Fameuse réaction, Michel ! Je ne te savais pas capable d’un tel débordement. Cela ajoute à mon admiration ;-)
Je me range de ton avis quant au « courage politique ». Le terme était trop élogieux. Je crois aussi que la décision est fort électoraliste, considérant les choix timides qui ont été faits. Tu as raison de dénoncer les modalités de cette implantation mitigée relativement au temps d’enseignement. Par contre, cela aurait nécessité un plus grand chambardement de la maquette scolaire au primaire, déjà un véritable casse-tête.
Mon père répétait souvent « Si tu fais quelque chose, fais-le bien, ou fais-le pas. » Peut-être, dans ces conditions, aurions-nous eu mieux fait de ne pas étendre le programme d’anglais à la première année. En moi-même, cependant, je ne peux pas me résoudre à croire que les mesures actuelles sont tout à fait inutiles.

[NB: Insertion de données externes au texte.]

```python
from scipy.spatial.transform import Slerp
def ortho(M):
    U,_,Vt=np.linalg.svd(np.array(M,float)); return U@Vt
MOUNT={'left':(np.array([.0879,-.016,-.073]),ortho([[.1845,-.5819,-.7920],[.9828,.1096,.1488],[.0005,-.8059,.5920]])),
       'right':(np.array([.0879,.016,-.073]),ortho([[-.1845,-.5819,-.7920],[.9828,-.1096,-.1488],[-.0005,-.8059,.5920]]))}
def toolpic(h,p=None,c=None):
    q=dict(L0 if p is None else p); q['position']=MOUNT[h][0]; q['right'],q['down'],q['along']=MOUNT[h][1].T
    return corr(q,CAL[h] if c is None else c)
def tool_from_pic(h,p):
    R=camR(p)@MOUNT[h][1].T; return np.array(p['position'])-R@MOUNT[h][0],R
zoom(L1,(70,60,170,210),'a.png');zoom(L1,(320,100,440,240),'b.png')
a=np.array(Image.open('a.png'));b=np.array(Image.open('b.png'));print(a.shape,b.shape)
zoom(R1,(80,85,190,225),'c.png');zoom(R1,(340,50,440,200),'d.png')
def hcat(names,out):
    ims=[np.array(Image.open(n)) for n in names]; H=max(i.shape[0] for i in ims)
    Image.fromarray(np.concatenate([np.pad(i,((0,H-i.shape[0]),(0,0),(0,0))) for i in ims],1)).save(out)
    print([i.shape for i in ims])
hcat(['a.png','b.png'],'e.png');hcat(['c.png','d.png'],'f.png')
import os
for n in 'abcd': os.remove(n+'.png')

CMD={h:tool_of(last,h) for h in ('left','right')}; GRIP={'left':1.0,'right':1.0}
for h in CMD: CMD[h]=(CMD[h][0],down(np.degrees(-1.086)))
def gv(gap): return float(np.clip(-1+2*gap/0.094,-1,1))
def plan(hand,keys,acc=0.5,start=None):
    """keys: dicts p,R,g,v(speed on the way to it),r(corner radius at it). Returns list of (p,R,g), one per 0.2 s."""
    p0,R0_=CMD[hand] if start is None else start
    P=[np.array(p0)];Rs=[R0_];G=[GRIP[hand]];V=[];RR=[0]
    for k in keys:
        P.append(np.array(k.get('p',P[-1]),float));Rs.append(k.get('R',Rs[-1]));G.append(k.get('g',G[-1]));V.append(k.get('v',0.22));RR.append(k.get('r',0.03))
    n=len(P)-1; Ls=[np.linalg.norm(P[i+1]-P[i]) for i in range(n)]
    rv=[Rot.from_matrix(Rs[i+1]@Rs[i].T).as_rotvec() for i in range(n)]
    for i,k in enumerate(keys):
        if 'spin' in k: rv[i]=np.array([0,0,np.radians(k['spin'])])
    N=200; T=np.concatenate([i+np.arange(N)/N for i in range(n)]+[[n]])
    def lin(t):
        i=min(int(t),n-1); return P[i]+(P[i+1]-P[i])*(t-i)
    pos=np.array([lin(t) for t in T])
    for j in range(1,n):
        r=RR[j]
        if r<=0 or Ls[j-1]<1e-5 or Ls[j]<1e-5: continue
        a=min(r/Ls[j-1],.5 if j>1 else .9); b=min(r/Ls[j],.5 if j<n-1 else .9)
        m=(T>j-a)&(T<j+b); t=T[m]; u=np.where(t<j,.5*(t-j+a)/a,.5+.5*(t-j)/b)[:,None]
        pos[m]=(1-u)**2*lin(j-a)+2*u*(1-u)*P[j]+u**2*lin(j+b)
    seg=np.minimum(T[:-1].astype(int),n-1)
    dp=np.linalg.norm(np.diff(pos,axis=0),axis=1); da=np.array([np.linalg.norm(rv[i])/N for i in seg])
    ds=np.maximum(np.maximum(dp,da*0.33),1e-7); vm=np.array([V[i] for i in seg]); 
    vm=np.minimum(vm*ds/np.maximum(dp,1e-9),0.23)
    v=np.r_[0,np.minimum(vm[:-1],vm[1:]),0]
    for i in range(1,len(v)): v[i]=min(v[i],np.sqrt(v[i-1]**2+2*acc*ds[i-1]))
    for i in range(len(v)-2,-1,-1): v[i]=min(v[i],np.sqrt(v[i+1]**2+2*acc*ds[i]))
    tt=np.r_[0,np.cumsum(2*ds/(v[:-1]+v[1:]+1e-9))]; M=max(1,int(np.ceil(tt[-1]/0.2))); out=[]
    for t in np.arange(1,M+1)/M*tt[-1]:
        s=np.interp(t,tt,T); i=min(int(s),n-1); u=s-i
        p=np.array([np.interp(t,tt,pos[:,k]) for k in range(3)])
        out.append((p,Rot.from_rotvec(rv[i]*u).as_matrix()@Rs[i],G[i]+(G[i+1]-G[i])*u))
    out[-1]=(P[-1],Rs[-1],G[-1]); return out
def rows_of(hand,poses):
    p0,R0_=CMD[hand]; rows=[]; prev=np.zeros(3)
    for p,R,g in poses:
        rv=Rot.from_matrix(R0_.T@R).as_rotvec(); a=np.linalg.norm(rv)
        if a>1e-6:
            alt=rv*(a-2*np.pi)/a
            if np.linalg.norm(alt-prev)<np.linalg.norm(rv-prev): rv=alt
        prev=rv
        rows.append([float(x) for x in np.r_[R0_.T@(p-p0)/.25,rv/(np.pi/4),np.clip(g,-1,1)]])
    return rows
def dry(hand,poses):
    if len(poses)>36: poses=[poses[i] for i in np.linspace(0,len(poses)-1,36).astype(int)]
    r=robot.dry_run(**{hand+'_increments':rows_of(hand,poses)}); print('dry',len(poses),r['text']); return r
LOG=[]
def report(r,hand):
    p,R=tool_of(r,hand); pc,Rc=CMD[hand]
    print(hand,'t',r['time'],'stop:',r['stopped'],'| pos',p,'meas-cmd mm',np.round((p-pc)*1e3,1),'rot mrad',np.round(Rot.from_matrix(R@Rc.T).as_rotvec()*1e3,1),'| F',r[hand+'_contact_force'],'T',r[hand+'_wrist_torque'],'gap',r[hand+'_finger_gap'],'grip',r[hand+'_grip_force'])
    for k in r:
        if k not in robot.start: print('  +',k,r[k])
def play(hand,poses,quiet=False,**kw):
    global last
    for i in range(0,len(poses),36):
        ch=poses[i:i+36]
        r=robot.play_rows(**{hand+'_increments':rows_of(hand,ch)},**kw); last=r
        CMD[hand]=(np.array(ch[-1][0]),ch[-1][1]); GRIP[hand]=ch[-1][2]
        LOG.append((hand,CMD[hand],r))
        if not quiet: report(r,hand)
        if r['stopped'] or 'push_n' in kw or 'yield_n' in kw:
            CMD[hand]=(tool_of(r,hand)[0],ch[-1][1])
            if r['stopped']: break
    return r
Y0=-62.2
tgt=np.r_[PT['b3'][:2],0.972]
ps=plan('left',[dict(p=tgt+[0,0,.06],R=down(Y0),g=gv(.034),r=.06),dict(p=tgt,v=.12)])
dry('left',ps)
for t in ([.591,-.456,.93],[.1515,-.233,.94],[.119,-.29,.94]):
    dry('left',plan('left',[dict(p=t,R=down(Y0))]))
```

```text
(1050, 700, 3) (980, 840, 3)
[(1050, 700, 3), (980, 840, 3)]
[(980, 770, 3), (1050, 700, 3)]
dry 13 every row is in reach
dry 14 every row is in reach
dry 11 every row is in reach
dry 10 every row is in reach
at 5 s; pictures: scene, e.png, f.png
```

Quant à la suggestion de Patrick, j’ai des réserves au sujet des cours de rattrapage. Ils peuvent s’avérer utiles pour ceux qui maîtrisent déjà l’anglais (rattrapage pédagogique, il s’entend). Mais s’il s’agit de rattrapage linguistique, il faut que les candidats soient déjà bien forts au départ. Sinon, c’est peine perdue.